Pitch Deck Template
A proven 12-slide structure used by successful startups to raise venture funding. Follow this framework to tell your story effectively.
Key Principles
Keep it Concise
10-15 slides max. Each slide should have one key message. Investors will read details in the data room.
Show, Don't Tell
Use visuals, charts, and screenshots. A picture of traction is worth a thousand words.
Tell a Story
Your deck should flow logically: Problem → Solution → Why now → Why you → The ask.
Slide-by-Slide Guide
Title Slide
Company name, tagline, and your contact information.
Tips:
- Keep it clean and memorable
- Include a compelling one-liner
- Add your logo and contact info
Example:
Acme Inc. - Making enterprise collaboration effortless
Problem
The pain point you're solving. Make investors feel the problem.
Tips:
- Be specific about who has this problem
- Quantify the pain (time, money, frustration)

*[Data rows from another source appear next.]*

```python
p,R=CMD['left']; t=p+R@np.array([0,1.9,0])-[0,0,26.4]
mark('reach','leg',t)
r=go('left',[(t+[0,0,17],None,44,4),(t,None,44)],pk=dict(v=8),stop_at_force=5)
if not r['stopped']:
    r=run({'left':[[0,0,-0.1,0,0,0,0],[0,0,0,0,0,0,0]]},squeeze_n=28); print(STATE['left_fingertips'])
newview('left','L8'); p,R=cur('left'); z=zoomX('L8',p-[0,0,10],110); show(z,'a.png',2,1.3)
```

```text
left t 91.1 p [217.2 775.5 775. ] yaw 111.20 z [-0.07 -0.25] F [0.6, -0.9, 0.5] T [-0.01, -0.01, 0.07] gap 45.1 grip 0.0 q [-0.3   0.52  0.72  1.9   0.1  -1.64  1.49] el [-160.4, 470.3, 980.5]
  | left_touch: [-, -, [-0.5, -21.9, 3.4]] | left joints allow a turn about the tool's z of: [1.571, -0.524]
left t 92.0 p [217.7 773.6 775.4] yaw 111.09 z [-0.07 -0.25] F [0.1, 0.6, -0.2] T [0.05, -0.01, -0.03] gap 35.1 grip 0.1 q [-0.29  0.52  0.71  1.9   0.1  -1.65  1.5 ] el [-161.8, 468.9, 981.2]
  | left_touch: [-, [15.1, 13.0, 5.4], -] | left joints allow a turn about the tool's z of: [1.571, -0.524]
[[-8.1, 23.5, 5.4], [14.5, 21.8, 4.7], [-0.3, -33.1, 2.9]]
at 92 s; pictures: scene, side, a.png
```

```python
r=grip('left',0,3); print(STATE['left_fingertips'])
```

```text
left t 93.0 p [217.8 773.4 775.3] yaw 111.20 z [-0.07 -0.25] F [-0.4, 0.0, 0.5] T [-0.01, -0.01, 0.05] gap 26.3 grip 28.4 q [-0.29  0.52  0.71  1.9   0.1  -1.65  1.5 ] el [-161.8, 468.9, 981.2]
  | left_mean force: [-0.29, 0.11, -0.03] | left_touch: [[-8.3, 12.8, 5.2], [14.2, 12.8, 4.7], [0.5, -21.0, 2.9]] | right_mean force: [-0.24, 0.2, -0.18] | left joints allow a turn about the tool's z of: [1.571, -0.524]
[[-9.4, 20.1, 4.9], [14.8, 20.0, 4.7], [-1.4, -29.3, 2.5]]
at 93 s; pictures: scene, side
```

- Use a real customer story if possible
Example:
Enterprise teams waste 5+ hours/week searching for information across disconnected tools.
Solution
How your product solves the problem. Keep it simple.
Tips:
- Lead with the benefit, not features
- Show, don't just tell
- Make it easy to understand in 10 seconds
Example:
An AI-powered workspace that brings all your tools together in one searchable interface.
Market Opportunity
TAM, SAM, SOM - show the market is big enough.
Tips:
- Use credible sources for market data
- Show bottom-up market sizing
- Explain why now is the right time
Example:
TAM: $50B enterprise productivity market. SAM: $8B collaboration tools. SOM: $800M (10% of SAM in 5 years)
Product
Screenshots, demo, or product walkthrough.
Tips:
- Use real product screenshots
- Highlight key features visually
- Keep it focused on core value prop
Example:
[Product screenshots showing the main workflow]
Business Model
How you make money. Be clear and specific.
Tips:
- Explain your pricing model
- Show unit economics if you have them
- Mention expansion revenue opportunities
Example:
SaaS subscription: $15/user/month. Average contract: $18K ARR. 120% net revenue retention.
Traction
The slide investors care about most. Show growth.
Tips:
- Lead with your strongest metric
- Show month-over-month or year-over-year growth
- Include revenue, users, or key milestones
Example:
$1.2M ARR growing 20% MoM. 50 enterprise customers. 95% gross retention.
Competition
Market landscape and your differentiation.
Tips:
- Don't say you have no competition
- Use a 2x2 matrix to position yourself
- Explain your sustainable advantage
Example:
[2x2 matrix showing competitors vs. your positioning on key dimensions]
Go-to-Market
How you acquire and retain customers.
Tips:
- Be specific about channels
- Show CAC and payback period if known
- Explain your sales motion
Example:
Product-led growth + inside sales. CAC: $2,500. Payback: 4 months. 80% of leads from organic.
Team
Why you're the team to build this.
Tips:
- Highlight relevant experience
- Show founder-market fit
- Mention key advisors if notable
Example:
CEO: 10 years at Salesforce, led product for 500-person team. CTO: Former Google, built systems at scale.
Financials
Key projections and how you'll use the funding.
Tips:
- Show 3-5 year revenue projections
- Explain key assumptions
- Be realistic, not hockey-stick
Example:
Y1: $2M ARR → Y3: $15M ARR. Path to profitability in Y4. Key driver: 100 new enterprise logos/year.
The Ask
How much you're raising and key milestones.
Tips:
- State the amount clearly
- Explain use of funds
- Define milestones this raise enables
Example:
Raising $5M Series A. 18 months runway. Milestones: $5M ARR, 200 customers, Series B ready.